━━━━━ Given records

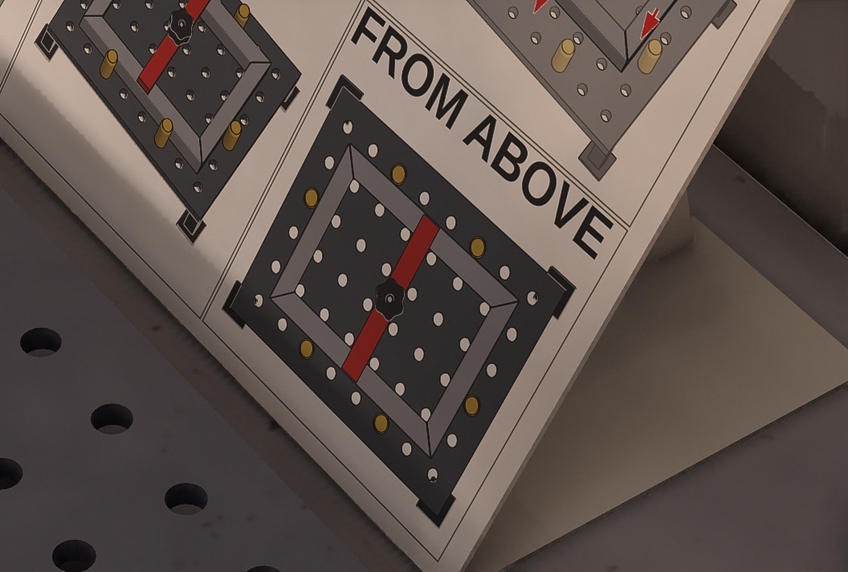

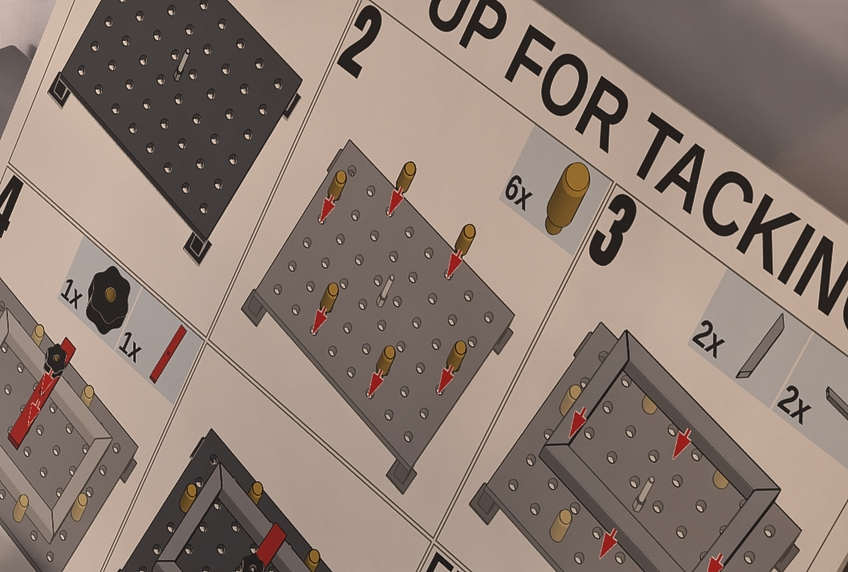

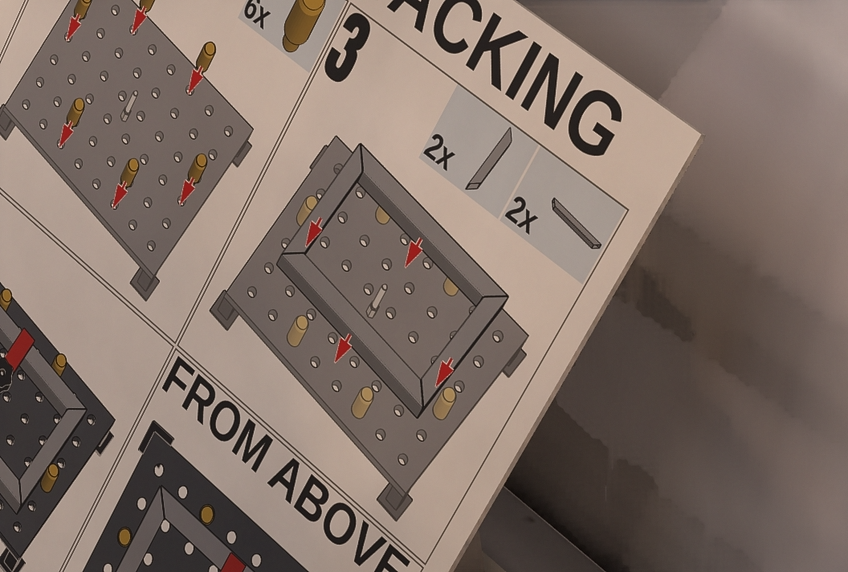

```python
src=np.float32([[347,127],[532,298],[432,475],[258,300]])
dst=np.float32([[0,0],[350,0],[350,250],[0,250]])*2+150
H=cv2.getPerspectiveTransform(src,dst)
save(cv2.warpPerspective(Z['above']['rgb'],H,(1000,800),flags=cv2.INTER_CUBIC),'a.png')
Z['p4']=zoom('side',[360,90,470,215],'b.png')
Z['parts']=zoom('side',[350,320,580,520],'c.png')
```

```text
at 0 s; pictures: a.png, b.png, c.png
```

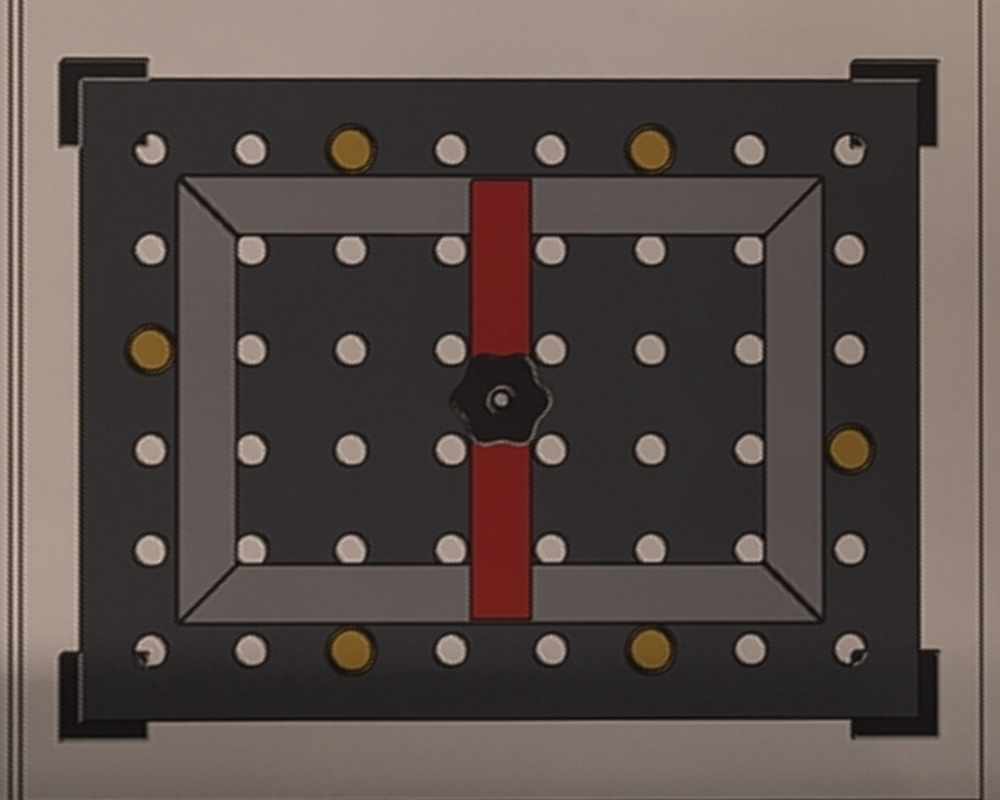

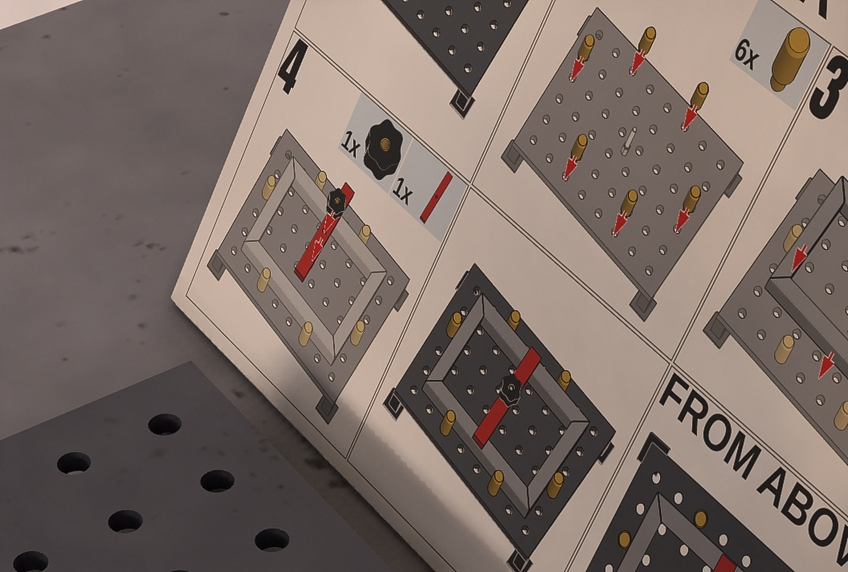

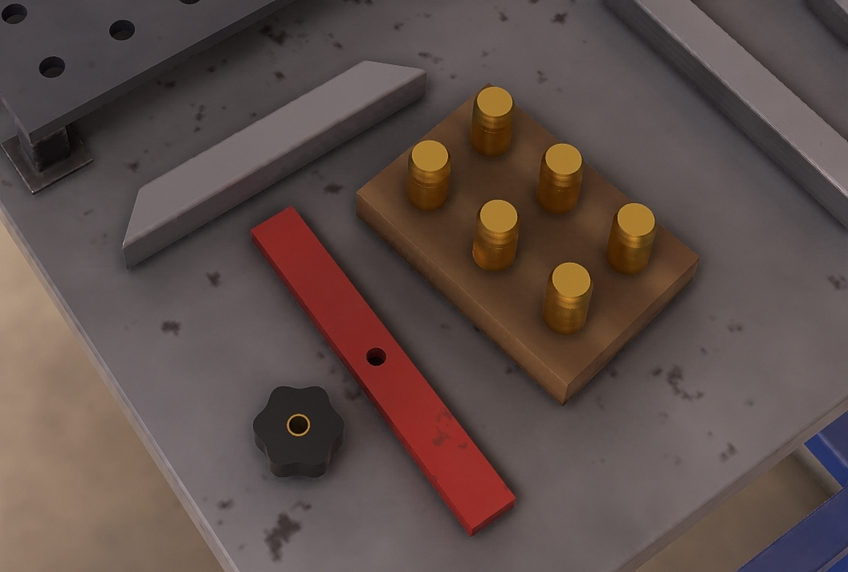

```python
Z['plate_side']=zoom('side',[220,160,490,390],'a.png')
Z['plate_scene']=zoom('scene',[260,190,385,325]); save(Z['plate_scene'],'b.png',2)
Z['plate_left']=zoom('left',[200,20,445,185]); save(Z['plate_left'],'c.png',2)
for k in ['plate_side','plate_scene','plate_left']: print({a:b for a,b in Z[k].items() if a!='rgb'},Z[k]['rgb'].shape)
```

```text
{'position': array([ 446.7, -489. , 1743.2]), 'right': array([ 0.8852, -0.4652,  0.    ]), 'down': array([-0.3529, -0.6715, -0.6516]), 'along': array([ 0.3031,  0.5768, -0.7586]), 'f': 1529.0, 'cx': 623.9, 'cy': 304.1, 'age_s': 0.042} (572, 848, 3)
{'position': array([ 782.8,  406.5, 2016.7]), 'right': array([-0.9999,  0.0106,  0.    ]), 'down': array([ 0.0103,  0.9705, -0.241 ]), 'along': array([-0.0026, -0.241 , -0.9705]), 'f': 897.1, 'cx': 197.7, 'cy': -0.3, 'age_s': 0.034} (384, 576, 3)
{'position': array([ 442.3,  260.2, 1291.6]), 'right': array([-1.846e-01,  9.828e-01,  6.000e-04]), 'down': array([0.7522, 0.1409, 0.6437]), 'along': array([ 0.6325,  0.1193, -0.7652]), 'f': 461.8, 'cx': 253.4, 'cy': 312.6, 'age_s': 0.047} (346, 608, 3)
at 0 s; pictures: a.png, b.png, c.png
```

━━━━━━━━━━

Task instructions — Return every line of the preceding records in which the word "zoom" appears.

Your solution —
Z['p4']=zoom('side',[360,90,470,215],'b.png')
Z['parts']=zoom('side',[350,320,580,520],'c.png')
Z['plate_side']=zoom('side',[220,160,490,390],'a.png')
Z['plate_scene']=zoom('scene',[260,190,385,325]); save(Z['plate_scene'],'b.png',2)
Z['plate_left']=zoom('left',[200,20,445,185]); save(Z['plate_left'],'c.png',2)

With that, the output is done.